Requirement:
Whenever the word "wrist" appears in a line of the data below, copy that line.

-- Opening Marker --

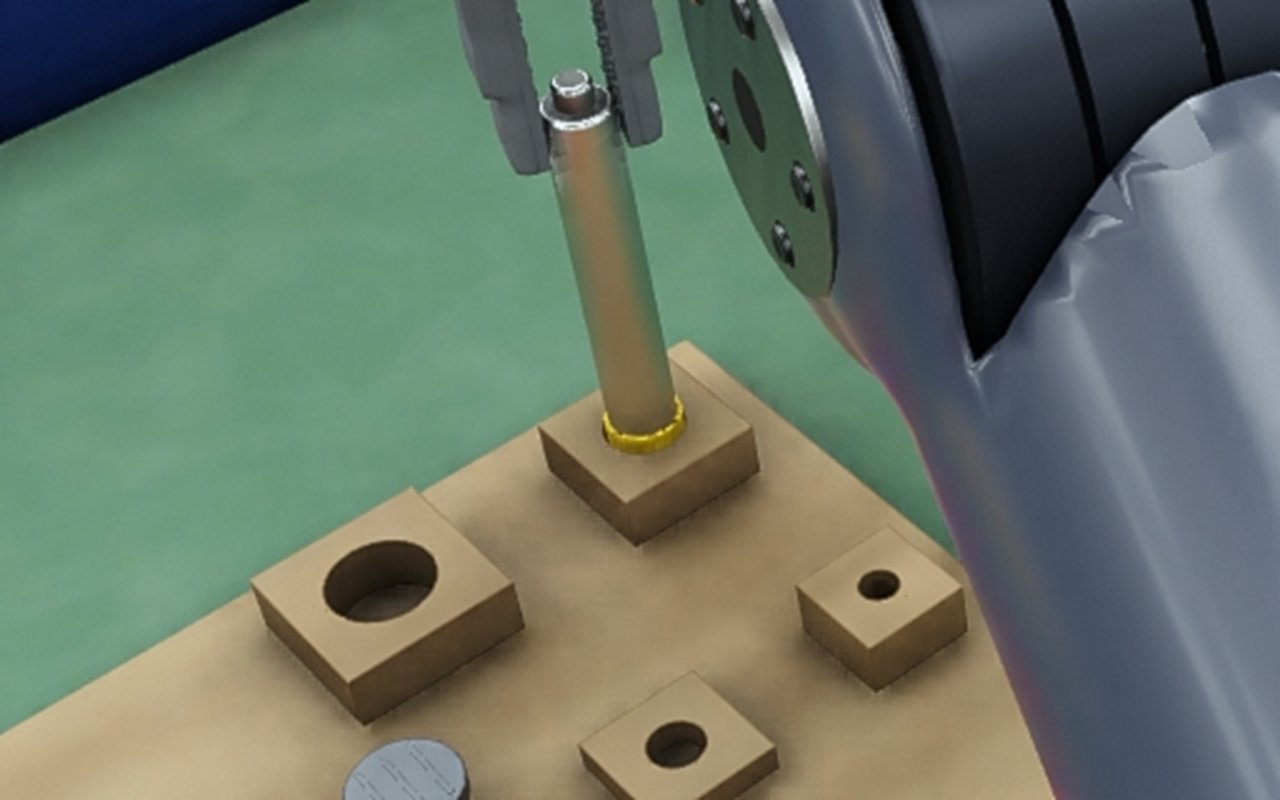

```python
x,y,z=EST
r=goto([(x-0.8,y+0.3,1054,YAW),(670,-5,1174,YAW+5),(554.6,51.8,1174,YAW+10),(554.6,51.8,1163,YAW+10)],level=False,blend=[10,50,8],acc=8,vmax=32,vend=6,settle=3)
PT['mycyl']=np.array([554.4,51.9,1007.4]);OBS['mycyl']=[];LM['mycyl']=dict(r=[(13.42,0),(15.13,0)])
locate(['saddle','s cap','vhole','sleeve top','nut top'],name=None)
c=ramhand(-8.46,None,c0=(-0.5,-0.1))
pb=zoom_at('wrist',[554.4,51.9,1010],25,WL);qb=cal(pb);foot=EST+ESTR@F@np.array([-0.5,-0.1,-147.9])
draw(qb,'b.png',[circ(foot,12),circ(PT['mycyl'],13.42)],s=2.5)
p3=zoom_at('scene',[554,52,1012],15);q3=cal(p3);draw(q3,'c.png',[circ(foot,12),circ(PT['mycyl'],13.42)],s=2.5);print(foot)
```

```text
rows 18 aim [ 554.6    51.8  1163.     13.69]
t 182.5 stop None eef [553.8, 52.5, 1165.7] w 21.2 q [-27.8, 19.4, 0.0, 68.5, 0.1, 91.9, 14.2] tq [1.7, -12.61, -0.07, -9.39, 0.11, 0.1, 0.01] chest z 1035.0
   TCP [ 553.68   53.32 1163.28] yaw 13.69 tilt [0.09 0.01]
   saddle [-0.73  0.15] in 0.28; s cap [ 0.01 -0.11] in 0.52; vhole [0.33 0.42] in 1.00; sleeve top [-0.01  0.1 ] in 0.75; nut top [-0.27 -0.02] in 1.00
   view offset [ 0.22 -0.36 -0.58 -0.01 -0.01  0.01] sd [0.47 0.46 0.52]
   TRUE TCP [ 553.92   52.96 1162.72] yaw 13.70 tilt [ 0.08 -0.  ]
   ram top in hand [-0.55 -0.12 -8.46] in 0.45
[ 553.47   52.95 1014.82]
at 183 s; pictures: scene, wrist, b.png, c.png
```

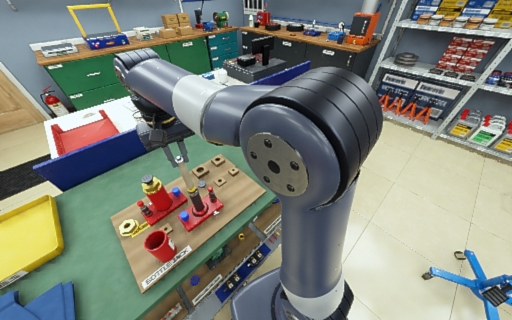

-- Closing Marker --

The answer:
pb=zoom_at('wrist',[554.4,51.9,1010],25,WL);qb=cal(pb);foot=EST+ESTR@F@np.array([-0.5,-0.1,-147.9])
at 183 s; pictures: scene, wrist, b.png, c.png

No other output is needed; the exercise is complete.